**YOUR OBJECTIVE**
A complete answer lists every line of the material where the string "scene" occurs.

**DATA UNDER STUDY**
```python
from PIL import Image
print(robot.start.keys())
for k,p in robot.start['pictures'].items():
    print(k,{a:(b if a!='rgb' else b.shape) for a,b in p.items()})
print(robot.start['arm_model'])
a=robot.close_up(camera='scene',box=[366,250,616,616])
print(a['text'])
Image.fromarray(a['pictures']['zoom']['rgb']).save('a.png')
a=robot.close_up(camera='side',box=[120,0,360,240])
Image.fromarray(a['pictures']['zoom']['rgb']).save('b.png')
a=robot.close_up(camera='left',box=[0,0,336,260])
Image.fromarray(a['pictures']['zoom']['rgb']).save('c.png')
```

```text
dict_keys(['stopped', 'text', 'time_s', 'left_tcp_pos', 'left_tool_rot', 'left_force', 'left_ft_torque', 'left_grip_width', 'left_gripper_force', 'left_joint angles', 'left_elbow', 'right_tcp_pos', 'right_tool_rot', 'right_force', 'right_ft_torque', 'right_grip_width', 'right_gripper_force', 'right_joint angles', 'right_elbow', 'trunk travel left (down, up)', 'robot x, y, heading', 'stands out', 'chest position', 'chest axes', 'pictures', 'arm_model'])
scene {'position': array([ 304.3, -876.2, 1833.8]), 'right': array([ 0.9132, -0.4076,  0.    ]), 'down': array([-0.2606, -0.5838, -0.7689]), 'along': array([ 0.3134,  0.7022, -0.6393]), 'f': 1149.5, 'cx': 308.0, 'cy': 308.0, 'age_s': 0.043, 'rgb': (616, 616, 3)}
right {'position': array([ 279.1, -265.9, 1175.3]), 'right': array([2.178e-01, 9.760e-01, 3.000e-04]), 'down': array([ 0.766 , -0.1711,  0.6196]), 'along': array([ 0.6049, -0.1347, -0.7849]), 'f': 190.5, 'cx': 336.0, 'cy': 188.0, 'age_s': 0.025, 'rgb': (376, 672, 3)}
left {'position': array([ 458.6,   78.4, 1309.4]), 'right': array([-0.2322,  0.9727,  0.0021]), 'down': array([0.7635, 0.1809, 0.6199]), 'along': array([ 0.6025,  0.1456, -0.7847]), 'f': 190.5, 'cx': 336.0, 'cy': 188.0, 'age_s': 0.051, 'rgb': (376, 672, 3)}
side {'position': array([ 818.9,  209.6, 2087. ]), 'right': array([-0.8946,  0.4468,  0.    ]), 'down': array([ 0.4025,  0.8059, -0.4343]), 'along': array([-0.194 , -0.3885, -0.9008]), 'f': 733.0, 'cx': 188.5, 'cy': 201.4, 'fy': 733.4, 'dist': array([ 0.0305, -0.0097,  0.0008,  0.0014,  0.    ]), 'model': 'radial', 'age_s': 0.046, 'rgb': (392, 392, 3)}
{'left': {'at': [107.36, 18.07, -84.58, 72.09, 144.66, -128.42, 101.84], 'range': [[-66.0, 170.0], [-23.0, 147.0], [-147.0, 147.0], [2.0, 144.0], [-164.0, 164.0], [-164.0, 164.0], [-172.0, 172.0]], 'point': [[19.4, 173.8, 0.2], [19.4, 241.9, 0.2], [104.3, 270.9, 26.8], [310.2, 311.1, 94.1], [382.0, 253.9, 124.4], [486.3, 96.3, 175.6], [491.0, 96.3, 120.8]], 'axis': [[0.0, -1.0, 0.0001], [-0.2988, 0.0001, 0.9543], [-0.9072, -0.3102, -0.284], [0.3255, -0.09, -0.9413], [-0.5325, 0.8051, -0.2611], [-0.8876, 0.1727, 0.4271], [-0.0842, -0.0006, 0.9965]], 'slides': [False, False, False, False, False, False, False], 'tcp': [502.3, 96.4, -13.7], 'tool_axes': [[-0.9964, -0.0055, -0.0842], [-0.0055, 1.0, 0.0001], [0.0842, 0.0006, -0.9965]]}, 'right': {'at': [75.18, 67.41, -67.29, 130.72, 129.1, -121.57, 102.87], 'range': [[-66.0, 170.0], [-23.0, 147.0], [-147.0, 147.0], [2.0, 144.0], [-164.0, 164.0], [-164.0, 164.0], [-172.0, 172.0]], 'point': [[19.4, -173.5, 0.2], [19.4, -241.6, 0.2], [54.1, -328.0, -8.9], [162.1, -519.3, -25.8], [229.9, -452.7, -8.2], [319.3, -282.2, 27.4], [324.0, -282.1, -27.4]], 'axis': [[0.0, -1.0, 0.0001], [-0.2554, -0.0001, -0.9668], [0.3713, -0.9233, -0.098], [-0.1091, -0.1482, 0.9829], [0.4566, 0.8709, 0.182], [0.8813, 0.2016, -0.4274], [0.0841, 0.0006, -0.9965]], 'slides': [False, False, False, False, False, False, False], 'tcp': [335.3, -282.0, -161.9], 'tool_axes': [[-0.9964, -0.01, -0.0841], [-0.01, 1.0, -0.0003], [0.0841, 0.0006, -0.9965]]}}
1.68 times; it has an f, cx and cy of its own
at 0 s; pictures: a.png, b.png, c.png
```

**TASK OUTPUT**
a=robot.close_up(camera='scene',box=[366,250,616,616])
scene {'position': array([ 304.3, -876.2, 1833.8]), 'right': array([ 0.9132, -0.4076,  0.    ]), 'down': array([-0.2606, -0.5838, -0.7689]), 'along': array([ 0.3134,  0.7022, -0.6393]), 'f': 1149.5, 'cx': 308.0, 'cy': 308.0, 'age_s': 0.043, 'rgb': (616, 616, 3)}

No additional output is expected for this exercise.